Baca Juga:  Cara Menanam Jehe Merah Dengan Baik dan Benar

Bagaimana Cara Menanam Jahe Yang Pasti Berhasil

Pemeliharaan Tanaman Jahe Pada Polybag

Apapun tanamanya jika dalam pemeliharaan tidak maksimal maka hasilnya pun tidak akan memuaskan. Dalam menanam jahe ada beberapa hal yang harus dilakukan sebagai perawatan saat menanam jahe. Supaya hasil maksimal lakukan hal-hal berikut:

Pemupukan Tanaman Jahe

Pada saat usia tanaman jahe berumur kurang lebih 6 sampai 8 minggu itulah saat pertama yang baik untuk memberikan pupuk pertama kali. Berikan pupuk campuran KCL dan TSP pada sekeliling tanaman. Jangan sampai mengenai batang dan juga rimpangnya ya temen-temen.

Penyiraman Tanaman Jahe

Untuk menjaga masa pertumbuhan tanaman jahe sebaiknya dilakukan penyiraman sebanyak 2 kali sehari. Yang terpenting dari penyiraman ini adalah untuk menjaga kondisi tanah agar tetap basah. Sehingga sangat kondisional sekali mengenai skala dan intensitas penyiramannya.

Penimbunan Kembali Tanaman Jahe

Pada awal tadi saya sampaika janga mengisi tanah dengan penuh pada polybag dan jangan terlalu dalam membenamkan benihnya.
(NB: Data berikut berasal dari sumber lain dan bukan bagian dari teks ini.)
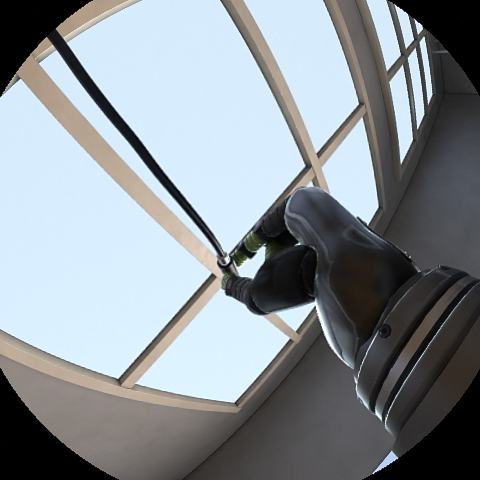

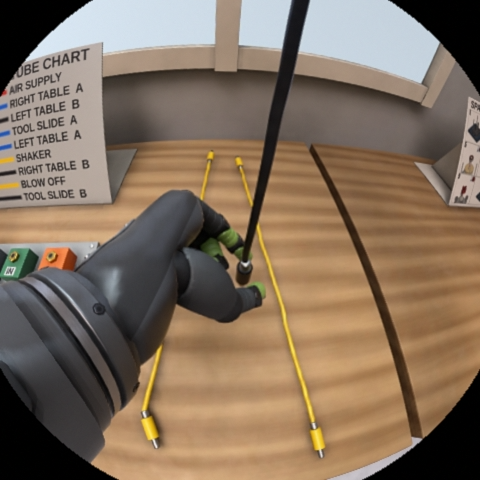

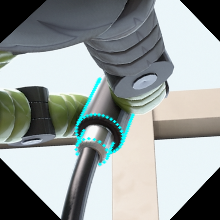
Pada saat batang atau rimpang jahe mulai terlihat sedikit maka lakukan penimbunan  Kembali dengan sedikit tanah campuran abu sekam padi dan kompos tadi. Ini dilakukan terus menerus sampai polybag penuh.
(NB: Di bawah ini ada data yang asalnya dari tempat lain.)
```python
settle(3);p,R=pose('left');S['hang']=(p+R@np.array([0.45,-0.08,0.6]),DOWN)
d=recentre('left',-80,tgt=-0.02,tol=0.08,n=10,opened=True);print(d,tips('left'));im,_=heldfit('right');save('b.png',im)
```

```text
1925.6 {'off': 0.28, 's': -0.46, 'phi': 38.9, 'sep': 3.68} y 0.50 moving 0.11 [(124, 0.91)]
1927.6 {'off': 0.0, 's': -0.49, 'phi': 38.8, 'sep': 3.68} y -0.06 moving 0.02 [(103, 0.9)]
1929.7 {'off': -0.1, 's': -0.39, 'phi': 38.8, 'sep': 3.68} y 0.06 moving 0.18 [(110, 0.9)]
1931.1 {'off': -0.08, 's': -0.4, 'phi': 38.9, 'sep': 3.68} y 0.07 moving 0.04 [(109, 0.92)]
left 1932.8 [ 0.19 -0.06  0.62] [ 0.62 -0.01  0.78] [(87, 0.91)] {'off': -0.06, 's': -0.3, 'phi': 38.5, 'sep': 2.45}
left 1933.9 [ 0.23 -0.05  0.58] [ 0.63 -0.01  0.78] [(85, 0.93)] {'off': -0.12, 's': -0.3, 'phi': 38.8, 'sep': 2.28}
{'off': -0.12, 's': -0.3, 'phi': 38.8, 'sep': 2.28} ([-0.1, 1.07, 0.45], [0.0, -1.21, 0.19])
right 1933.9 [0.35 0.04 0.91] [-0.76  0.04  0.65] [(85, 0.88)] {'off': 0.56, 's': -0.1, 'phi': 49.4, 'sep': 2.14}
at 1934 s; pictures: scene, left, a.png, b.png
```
Hal ini dimaksudkan agar pertumbuhan rimpang bisa terus menerus terjadi dengan posisi bertingkat keatas. Dengan demikian produksi rimpang akan maksimal dan nantinya akan mendapatkan panen yang memuaskan. Jika ini dilakukan dengan benar maka dalam satu polybag bisa menghasilkan 4-5 Kg rimpang.

Penyiangan Pada Tanaman Jahe

Dikarnakan metode kita kali ini menggunakan polybag spertinya tidak terlalu sering dalam melakukan penyiangan. Cukup jaga saja supaya tanaman jahe tidak terganggu dengan tumbuhnya gulma.

Masa Panen Tanaman Jahe

Dari sekian banyak proses yang kita jalani, yakni masa panen yang paling dinanti. Untuk bisa memanen tanaman jahe adalah saat tanaman jahe sudah berumur minimal 10 bulan. Akan lebih baik lagi kita tunggu sampai batang jahe sudah mengering karna umur tanaman sudah tua. Ini akan menghasilkan rimpang dengan kualitas yang sangat bagus. Sehingga saat kita akan melakukan penanaman kembali kita sudah mempunyai rimpang dengan kualitas umur yang baik. Selain itu juga rimpang yang tua dan berkualitas otomatis akan menaikkan harga jualnya.

Baca Juga:  13 Manfaat Buah Naga Untuk Kesehatan Tubuh

Demikian ulasan kita tentang Bagaimana Cara Menanam Jahe Yang Pasti Berhasil. Tentunya semua harus dilakukan dengan sabar dan benar ya temen-temen. Karna yang terpenting dari semua itu adalah sabar dan konsistensi kita dalam melakukan sesuatu.